Performance benchmarks indicate:

• Surface energies computed within 3% of reference literature values.
• HER descriptor surrogate errors as low as +0.033 eV; surrogate pre-screening reduces required DFT calls by ∼90× over exhaustive high-fidelity runs.
• Eliminates >500 lines of workflow- and bookkeeping-related code per project and obviates manual tracking of >200 intermediate files.
• Achieves ∼3× reduction in wall-clock project time, accounting for HPC queueing delays.

Limitations include the absence of literature-grounded method selection ("scientific reasoning gap"), linear planning that precludes mid-run workflow restructuring (DAG-based orchestration is future work), the risk of generative errors in geometry/protocols (subject to post-hoc graph-connectivity checks), and restricted depth in error handling (e.g., only routine SCF/mixing errors are handled natively; persistent VASP failures require specialized debugging agents). Future improvements target the integration of retrieval-augmented generation (RAG) and richer, non-linear orchestration for adaptive workflows (Chen et al., 20 Jan 2026).

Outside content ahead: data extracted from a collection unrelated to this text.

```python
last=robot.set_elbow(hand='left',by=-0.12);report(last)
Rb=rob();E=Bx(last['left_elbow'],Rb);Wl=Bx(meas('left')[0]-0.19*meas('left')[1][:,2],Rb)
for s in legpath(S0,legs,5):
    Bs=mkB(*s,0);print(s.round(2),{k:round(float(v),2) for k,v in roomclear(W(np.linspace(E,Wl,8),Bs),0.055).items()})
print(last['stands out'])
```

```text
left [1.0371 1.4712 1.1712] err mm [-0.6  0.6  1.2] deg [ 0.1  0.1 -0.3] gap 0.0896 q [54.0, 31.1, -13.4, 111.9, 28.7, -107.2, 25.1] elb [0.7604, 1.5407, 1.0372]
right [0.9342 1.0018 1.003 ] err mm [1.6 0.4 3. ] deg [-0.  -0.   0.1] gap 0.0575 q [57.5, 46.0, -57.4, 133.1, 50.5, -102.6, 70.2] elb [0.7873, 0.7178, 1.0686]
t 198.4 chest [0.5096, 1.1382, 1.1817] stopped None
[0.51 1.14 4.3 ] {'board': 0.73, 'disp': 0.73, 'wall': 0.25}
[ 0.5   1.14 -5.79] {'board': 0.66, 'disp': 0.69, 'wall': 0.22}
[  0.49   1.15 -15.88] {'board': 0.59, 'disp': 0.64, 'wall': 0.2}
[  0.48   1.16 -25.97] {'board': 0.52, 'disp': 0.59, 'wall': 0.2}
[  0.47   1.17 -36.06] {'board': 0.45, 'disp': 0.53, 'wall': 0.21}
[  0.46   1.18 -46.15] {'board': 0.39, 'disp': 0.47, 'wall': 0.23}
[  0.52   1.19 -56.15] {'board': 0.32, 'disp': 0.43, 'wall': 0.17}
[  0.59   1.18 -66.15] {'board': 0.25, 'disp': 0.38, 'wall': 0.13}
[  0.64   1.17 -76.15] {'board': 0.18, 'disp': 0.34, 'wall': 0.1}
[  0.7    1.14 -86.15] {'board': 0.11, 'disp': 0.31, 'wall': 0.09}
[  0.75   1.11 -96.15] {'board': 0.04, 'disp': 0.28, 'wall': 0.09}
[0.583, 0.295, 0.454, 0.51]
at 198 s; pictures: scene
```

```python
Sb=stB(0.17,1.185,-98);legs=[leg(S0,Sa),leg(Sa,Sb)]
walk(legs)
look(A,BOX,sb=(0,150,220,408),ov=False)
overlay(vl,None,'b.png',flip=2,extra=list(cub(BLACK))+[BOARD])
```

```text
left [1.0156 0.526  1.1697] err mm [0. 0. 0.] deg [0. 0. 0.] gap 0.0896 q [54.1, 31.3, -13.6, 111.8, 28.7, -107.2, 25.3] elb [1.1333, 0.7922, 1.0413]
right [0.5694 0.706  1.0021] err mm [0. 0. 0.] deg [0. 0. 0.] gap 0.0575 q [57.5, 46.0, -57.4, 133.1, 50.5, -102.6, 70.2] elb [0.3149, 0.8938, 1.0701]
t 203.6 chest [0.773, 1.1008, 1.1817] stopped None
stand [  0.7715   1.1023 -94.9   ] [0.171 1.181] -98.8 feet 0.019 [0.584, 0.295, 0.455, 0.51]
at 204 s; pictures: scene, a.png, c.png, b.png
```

6. Context and Significance for Catalysis Research

CatMaster addresses core reproducibility, bookkeeping, and human error factors intrinsic to computational heterogeneous catalysis workflows. By enforcing a file-centric, evidence-based project record and automating both routine input generation and high-throughput screening, the system enables domain scientists to concentrate on modeling choices and mechanistic interpretation rather than workflow logistics. This approach establishes a blueprint for LLM-agent orchestration in computational chemistry and related data-driven materials discovery (Chen et al., 20 Jan 2026).